Students are not the only ones who benefit from the program. “With both of us working the night shifts, some nights [Case] doesn’t get as much attention at home,” Johnson says, and his SWA sessions give him valuable time to “play ball and get some love.” Furthermore, “he used to not care for men or boys in general, and that has completely changed.” Pearson reports that Maisy has become more comfortable on campus: “Whenever we drive past Carleton, she always wags her tail and…whines with happiness, so I think that she sees the Carleton green space as a happy space…It’s given her a weekly little special thing that she gets to do.” Finally, Dash has learned to be comfortable without Appleman nearby: “That’s part of the [herding dog] breed — they’re super attentive to their owners…so I leave for the whole time and pick him up at the end.” After a few sessions, “he told me that he loves it,” Appleman jokes.

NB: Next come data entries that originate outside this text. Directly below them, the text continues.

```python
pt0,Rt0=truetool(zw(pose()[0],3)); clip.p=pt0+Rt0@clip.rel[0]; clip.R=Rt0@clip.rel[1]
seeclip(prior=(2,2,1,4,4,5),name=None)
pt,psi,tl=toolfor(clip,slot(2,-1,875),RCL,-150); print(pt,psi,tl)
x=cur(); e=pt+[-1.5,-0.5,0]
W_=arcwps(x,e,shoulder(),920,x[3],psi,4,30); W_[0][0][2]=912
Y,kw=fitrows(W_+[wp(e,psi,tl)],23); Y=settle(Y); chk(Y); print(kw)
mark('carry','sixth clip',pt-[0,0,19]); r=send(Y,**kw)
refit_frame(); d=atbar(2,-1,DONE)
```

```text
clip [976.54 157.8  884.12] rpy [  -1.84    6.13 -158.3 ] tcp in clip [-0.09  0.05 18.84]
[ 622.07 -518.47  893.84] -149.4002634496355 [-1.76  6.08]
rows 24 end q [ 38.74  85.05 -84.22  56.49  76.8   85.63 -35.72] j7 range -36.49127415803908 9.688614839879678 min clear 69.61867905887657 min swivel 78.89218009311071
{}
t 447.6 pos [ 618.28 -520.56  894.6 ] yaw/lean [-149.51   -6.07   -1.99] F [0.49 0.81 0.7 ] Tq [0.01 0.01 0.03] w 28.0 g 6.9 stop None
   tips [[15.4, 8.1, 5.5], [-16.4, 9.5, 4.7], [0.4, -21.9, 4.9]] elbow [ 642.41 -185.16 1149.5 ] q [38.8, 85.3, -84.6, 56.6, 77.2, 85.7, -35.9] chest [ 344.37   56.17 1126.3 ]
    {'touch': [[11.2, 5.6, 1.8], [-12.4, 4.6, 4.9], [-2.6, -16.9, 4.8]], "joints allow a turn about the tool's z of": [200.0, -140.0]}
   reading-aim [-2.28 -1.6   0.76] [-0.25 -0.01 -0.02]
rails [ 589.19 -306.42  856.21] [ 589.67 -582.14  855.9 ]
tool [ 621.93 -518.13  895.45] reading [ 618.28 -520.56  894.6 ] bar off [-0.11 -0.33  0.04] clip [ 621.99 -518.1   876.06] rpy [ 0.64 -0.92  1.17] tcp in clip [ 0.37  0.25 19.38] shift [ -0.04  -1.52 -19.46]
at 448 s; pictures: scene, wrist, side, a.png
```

Moving forward, the OHP hopes the SWA Dog program can continue as it has been. “Our goal is to continue to maintain this level of programming to ensure more students have access,” Kidanu says, speaking of the current five-dog model. However, the frequency of visitors might not be as stable. Miller notes that “we do see the numbers dwindle as finals approach, but that should actually be the opposite.” The SWA Dog owners maintain the value of connecting with animals. To Appleman and countless others, dogs are “charms on the bracelet of life…unconditional source[s] of affection.” But Pearson perhaps puts it most succinctly when she says, “[it is] a…treat to run into a nice dog. When you’re on campus, it makes people feel like they’re at home or like they have a special thing to look forward to.”
Maisy, several feet away, did not notice the word “treat.” Encircled by a small crowd of enthusiastic students, she had already flopped to the ground, immobilized by sheer bliss.